In 2015, the project was introduced in four districts with the collaboration of the German bank KfW, covering 3% of the province’s population. It will be extended to 51% of the population next year, 69% in 2017, and the entire province in 2020. According to the report, the programme now covers all 9.7 million families in the province, including both settled and recently merged tribal districts. 


According to officials, those who qualify can receive free health services worth up to Rs1 million per year. The KP model of the Sehat Card has been started in Balochistan, Punjab, parts of Sindh, Azad Jammu and Kashmir, and Gilgit-Baltistan. 


The report added that private hospitals still receive the lion’s share of the program’s patient care funding. A total of 1,100 hospitals have been appointed for the initiative all across the country, with the majority of them being private. 

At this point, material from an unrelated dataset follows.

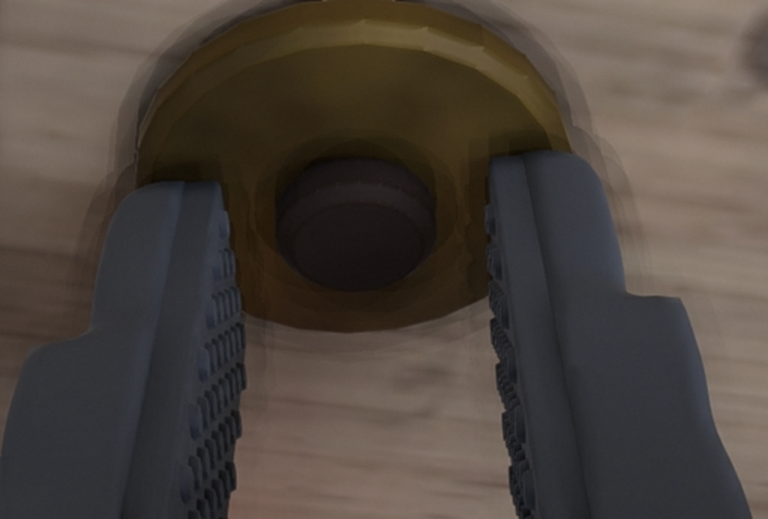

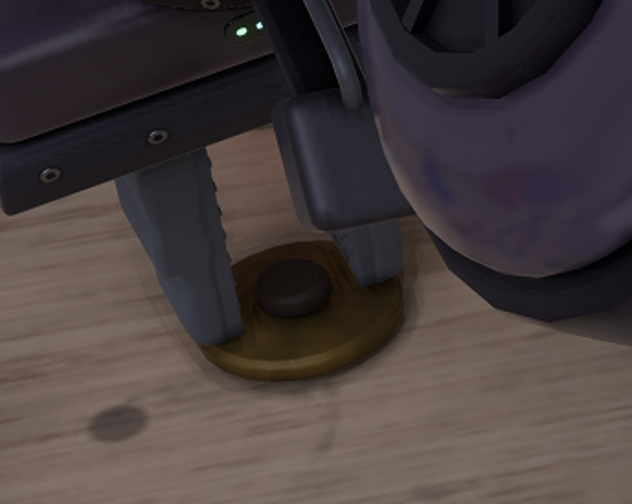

Moreover, of the total Rs48.271 billion that the government spent on the Sehat Card programme, Rs34.196 billion went to private hospitals and Rs14.075 billion to public hospitals, for a 71:29 split. While the income of public hospitals from the programme increased slightly, with their share increasing to 13% from 2016 to 2020, 27% in 2021, 30% in the fiscal year 2022, and 36% by December 2022.